Why would a panel of people so learned in controversial science and political positions leave out the most controversial of all, evolution?  Because the answer from both candidates would have been exactly the same, and that was unacceptable in the goal of framing Republicans as anti-science, so they picked safe questions, like about global warming, and then completely useless ones like about fish hatcheries.  Only 16% of Americans agree with the statement that evolution is solely science - no religion, just atheist science.    That's a lot of Democrats who do not accept evolution.  In 2008, they could not risk having candidate Obama look anti-religion, so ScienceDebate carefully picked their questions to make one guy look bad and one look good.  

Phil likes Chris Mooney's article on equivalence but had it been written by someone he didn't agree with politically in advance, he would have noted there was no data, just dismissal of anti-science positions on the left as trivial.  And that's the problem; those kinds of articles are written by true believers for true believers, the kind of echo chamber thinking that supposedly only happens with Republicans.
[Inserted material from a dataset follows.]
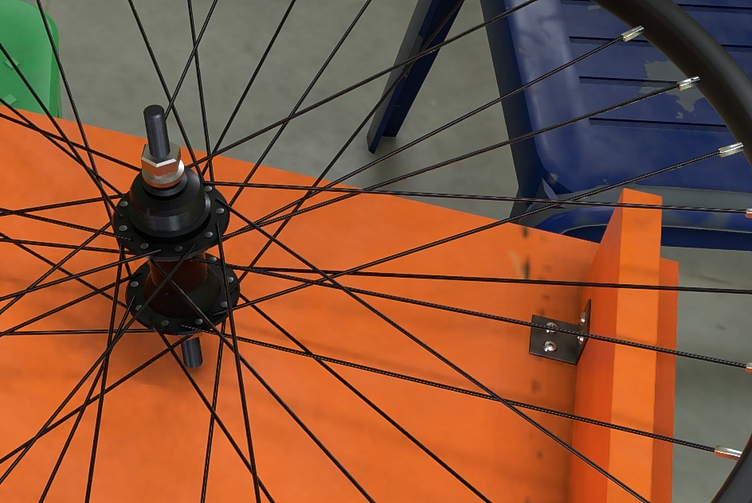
Phil lays down the gauntlet and says if you are a pro-science conservative, you need to 'talk to your leaders' to shuck off the stereotype progressive political writers have invented and continue to perpetuate about their opponents - I would argue that is like telling black people they should talk to their leaders about changing so they can shuck off the claims of the KKK.  I live in California so there aren't many Republicans (though we have Nancy Pelosi, Barbara Boxer and Maxine Waters and thus plenty of kooks who do for the left what Rick Perry does for the right) yet I haven't found one who takes Rick Perry or Michele Bachmann seriously or regards them as a 'leader' and I don't know any Republicans who are anti-science. I can accept my self selection bias in a way progressive political pundits cannot and accept that an anti-science Republican would get goat noises made at them the same as an anti-science Democrat will, so they likely avoid me.
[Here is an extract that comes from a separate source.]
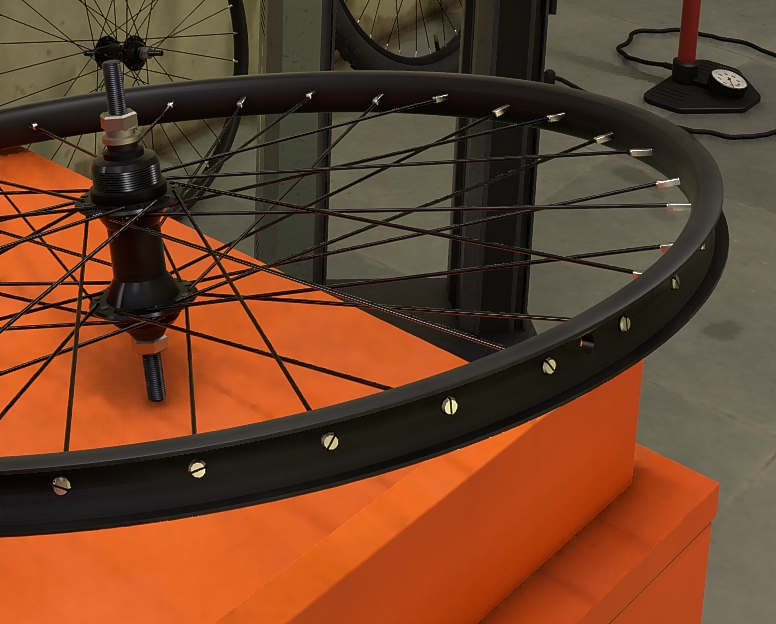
Phil does not say Democrats need to stand up to their crazy people on the left who undercut equality in academia or promote real danger in their anti-vaccine positions, like he does Republicans. Why not? Evolution denial is a concern but it isn't endangering children's lives like vaccine boycotts do.  Why not demand Democrats stand up to their leaders and make them call out the anti-science hippies in their midst?

Phil does make a good point at the end of his piece that I have often made; there was a time when the right was far more pro-science than the left.  It isn't simply that the right has been taken over by crazy people, though those that exist are certainly being pumped up by the media, it's instead that the political demographic of science shifted wildly to the left.   As a result, it's safe for Republicans not to stand up to Young Earth Creationists because it makes no difference; scientists are not voting for a Republican no matter what.   Ronald Reagan gave the greatest defense of basic research that any president has ever given and Pres. George W. Bush boosted NASA after a decline during the Clinton years and doubled funding for the NIH - but he was still labeled anti-science for taking the same kind of 'moral' position Mooney and Plait say is legitimate for PETA and others.
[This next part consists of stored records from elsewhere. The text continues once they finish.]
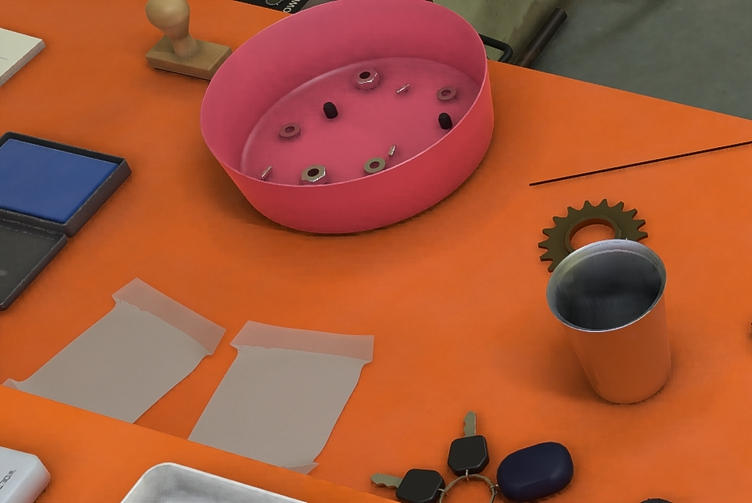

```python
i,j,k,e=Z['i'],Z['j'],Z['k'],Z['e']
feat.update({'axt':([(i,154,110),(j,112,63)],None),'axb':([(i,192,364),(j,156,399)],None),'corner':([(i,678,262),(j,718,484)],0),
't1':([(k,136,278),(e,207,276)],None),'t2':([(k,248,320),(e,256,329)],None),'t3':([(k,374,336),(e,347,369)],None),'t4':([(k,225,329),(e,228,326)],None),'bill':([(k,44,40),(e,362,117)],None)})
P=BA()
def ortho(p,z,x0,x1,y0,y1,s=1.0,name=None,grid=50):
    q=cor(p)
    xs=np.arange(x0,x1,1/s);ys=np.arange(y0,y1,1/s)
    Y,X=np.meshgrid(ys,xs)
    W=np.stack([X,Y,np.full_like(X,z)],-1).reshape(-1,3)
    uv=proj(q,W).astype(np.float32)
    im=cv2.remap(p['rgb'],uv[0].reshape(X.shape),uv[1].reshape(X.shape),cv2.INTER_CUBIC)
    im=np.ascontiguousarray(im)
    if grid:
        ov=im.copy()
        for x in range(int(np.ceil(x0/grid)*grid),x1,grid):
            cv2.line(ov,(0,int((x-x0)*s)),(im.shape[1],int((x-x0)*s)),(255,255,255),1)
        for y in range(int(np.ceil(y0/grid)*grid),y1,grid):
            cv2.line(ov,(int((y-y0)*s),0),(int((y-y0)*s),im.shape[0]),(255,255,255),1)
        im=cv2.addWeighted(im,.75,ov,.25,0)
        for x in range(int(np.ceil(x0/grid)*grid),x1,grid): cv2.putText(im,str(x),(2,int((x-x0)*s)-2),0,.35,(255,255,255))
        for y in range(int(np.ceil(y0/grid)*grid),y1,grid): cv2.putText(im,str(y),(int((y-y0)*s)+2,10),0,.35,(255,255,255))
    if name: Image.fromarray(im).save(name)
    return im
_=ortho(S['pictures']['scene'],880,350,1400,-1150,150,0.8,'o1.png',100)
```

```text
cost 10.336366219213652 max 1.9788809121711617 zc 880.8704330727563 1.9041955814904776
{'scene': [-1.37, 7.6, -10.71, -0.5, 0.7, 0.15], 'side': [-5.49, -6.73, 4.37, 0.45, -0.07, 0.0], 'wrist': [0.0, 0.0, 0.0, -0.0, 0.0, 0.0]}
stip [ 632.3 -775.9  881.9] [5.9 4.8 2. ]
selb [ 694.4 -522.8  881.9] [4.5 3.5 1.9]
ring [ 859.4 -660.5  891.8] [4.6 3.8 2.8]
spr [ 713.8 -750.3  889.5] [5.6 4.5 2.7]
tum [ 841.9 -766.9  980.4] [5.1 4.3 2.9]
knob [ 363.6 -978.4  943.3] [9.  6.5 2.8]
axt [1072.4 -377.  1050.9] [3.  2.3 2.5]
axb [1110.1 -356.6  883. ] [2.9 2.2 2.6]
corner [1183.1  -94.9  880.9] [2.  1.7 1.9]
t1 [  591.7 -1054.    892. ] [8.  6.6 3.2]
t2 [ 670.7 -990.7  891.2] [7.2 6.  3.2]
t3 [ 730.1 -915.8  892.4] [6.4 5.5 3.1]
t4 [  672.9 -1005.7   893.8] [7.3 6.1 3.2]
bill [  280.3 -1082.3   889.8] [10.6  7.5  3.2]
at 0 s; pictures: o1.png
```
Likewise, Democrats do not stand up to their anti-science kooks because it would make no difference.   People on the left can rationalize that all they want, but it is still just rationalization.

So who wins?  Is the left more anti-science than the right or vice-versa?  There is no way to find reliable data for this but we kind of know because we are all in science media and know the audience and read a great deal.  If I am submitting a 68% confidence interval answer based on experience, the left will have more anti-science positions than the right but the right will have more anti-science people.  Whichever side you regard as a greater threat is largely a matter of your personal preference.

Agree? Disagree?  Either way, I know how you vote.